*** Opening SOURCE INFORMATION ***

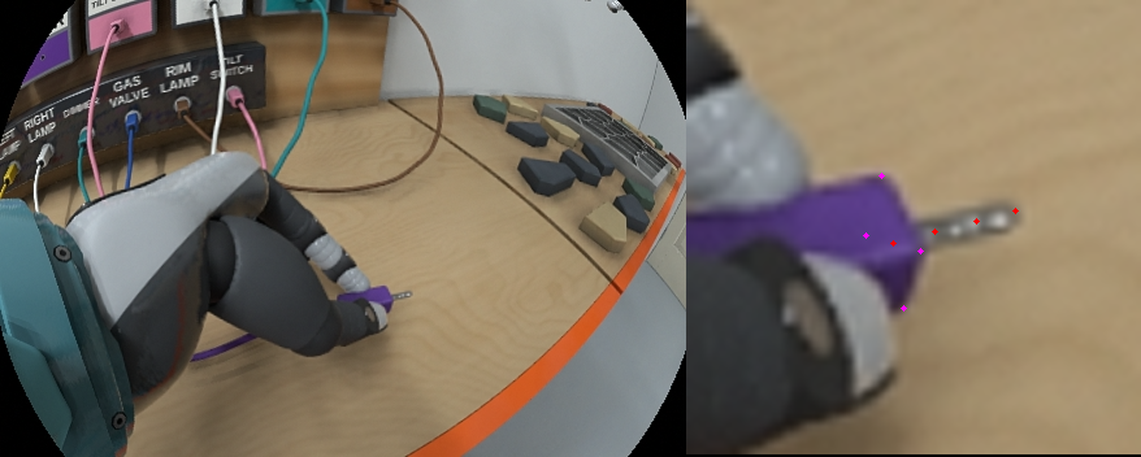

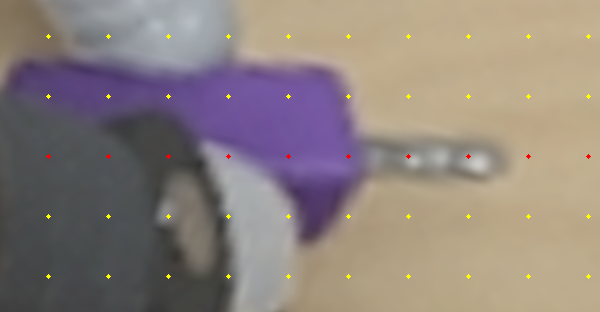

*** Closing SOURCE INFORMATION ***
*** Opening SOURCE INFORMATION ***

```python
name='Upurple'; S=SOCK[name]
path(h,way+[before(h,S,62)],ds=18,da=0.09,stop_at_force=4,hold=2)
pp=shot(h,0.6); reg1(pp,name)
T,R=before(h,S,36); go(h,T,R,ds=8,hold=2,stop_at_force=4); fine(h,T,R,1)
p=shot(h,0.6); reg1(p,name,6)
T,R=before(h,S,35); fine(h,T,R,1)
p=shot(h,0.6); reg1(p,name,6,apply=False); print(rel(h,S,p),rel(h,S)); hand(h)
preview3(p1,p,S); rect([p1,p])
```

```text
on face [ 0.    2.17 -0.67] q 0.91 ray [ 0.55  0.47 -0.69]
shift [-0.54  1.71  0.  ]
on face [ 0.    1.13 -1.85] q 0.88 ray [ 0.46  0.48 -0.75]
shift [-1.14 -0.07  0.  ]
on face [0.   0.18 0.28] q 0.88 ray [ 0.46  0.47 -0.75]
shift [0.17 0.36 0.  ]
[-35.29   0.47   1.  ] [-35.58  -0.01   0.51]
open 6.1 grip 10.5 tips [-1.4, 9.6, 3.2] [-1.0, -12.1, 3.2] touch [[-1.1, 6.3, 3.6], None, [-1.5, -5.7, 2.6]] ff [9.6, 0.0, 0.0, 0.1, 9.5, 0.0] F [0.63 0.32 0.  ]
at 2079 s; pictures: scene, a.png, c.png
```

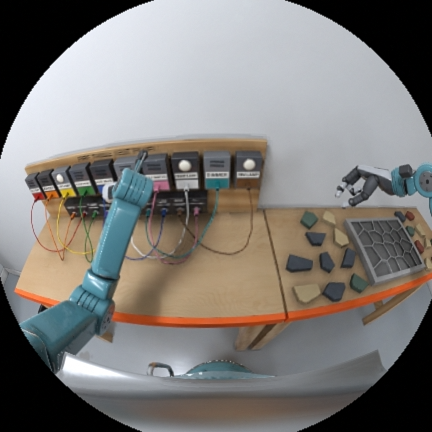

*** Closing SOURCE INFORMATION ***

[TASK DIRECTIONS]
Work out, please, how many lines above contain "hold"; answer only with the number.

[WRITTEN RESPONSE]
2